Wenn er aufgetreten wäre, hätte es garantiert ein ordentliches Löwengebrüll von allen Seiten gegeben, aber Graeter war nicht da, andere Kritiker waren auch nicht da, und so lief die Versammlung so harmonisch ab wie das einleitende Konzert. Medizinisch vorteilhaft: Beim Säuseln werden bekanntlich weniger Aerosole freigesetzt als beim Brüllen.
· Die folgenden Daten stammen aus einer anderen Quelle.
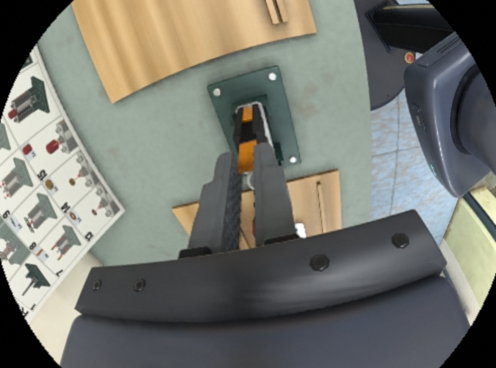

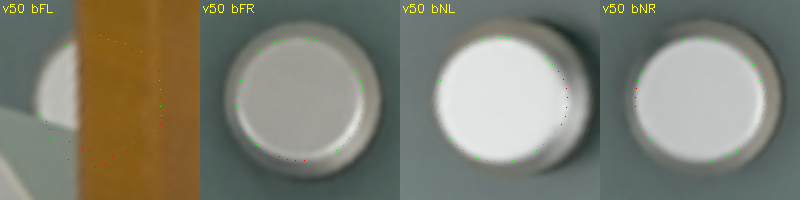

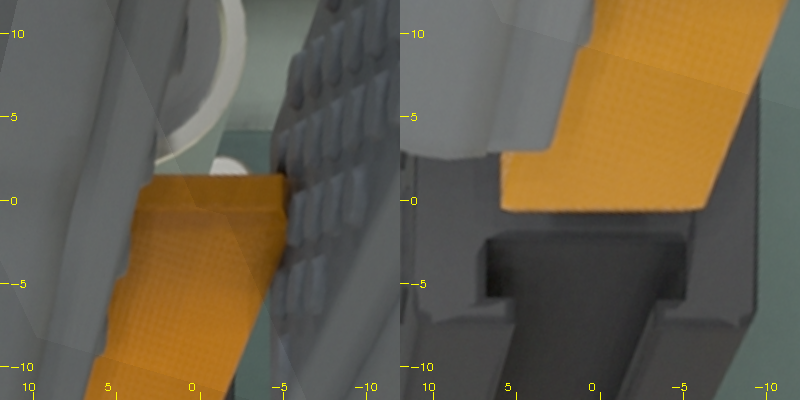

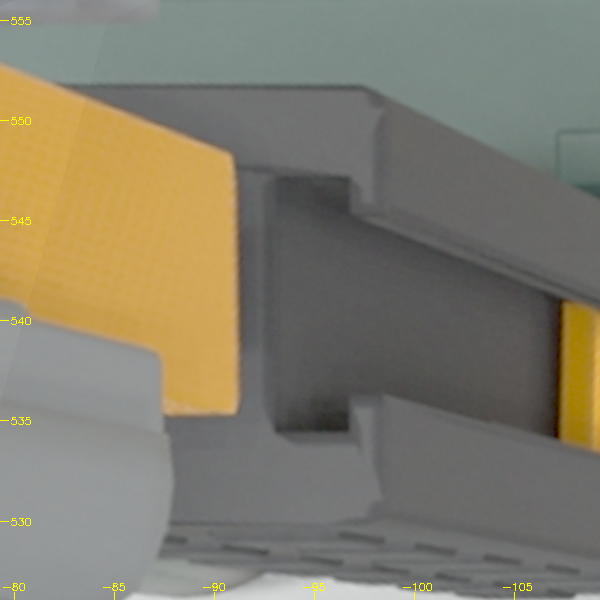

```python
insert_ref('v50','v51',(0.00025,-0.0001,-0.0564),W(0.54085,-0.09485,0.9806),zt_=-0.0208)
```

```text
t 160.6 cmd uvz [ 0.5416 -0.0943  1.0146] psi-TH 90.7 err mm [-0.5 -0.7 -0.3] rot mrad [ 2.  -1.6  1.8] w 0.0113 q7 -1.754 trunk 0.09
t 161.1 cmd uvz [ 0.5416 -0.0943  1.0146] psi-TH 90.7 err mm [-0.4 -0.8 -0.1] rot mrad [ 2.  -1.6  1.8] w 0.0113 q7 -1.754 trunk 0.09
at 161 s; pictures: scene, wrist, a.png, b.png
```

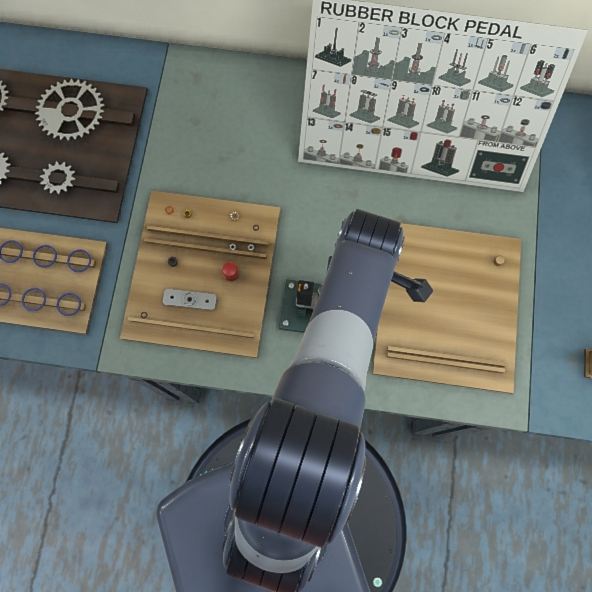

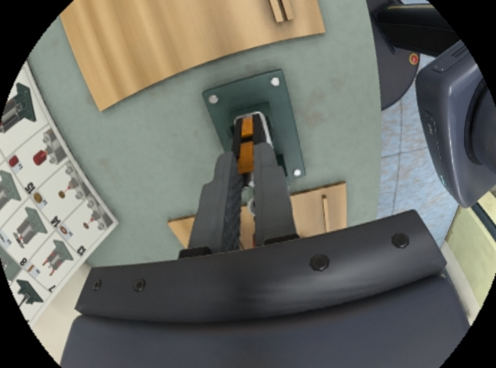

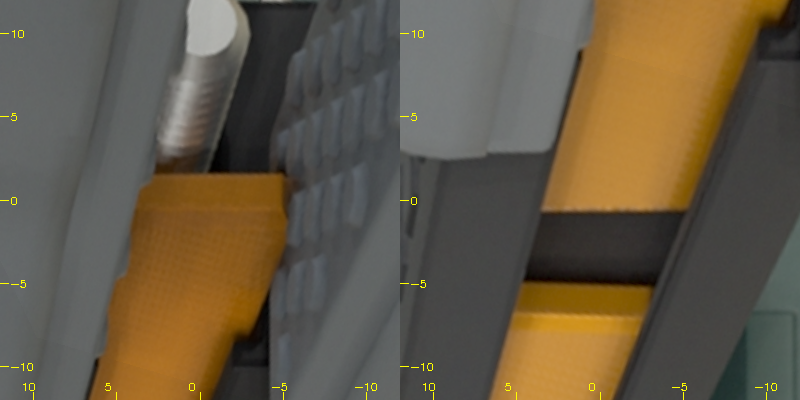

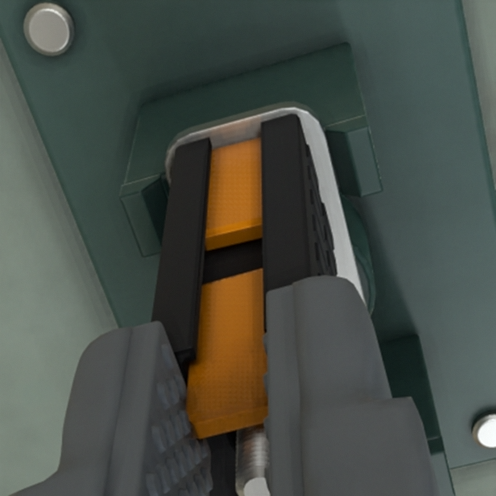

Man ahnte ja, dass die Pandemie das gesellschaftliche Leben nachhaltig verändern würde. Aber der Hamburger Fischmarkt "ohne Eventanteile" (Vorgabe des Bezirks Altona), sprich: ohne Marktschreier? Eine ruhige (Online-)Mitgliederversammlung beim 1. FC Nürnberg? Und nun auch noch eine ruhige Live-Versammlung bei den Löwen? Mit derart drastischen Auswirkungen auf unseren Alltag hatte niemand gerechnet. Weniger überraschend ist, dass ein japanischer Freizeitpark das Kreischen auf Achterbahnen verboten hat. Das wäre doch auch eine sinnvolle Idee fürs Oktoberfest, wenn es mal wieder stattfindet. Und: Pssst! Bitte Ruhe an den Biertischen! Hauptsache, die Musi spuit.